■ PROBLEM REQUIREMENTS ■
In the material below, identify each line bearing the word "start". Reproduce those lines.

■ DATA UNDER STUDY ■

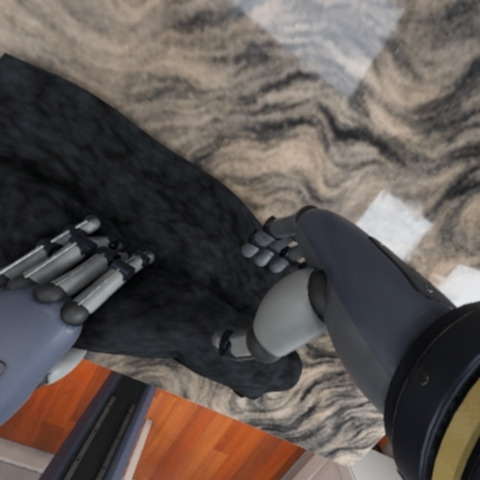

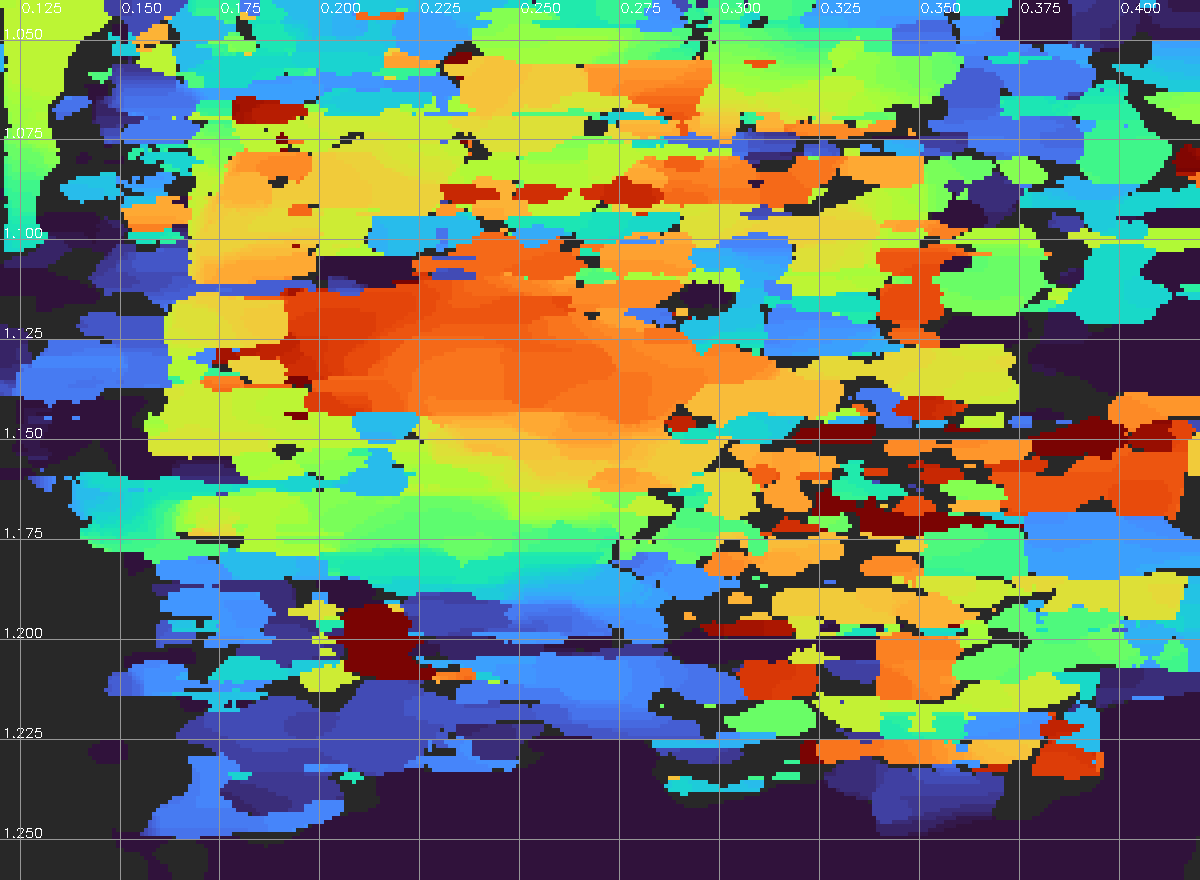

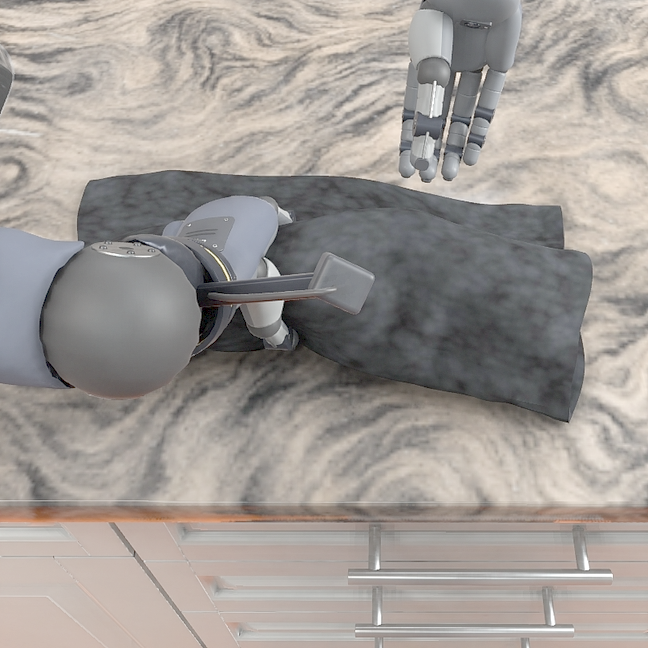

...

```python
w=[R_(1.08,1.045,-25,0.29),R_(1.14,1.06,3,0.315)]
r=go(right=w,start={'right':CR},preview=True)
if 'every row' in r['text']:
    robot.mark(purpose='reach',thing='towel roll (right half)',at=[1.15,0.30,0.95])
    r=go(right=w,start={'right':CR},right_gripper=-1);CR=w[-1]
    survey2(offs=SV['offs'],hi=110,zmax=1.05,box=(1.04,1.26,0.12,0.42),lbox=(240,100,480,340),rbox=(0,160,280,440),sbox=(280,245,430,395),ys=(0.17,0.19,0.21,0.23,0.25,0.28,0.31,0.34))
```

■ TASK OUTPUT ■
r=go(right=w,start={'right':CR},preview=True)
    r=go(right=w,start={'right':CR},right_gripper=-1);CR=w[-1]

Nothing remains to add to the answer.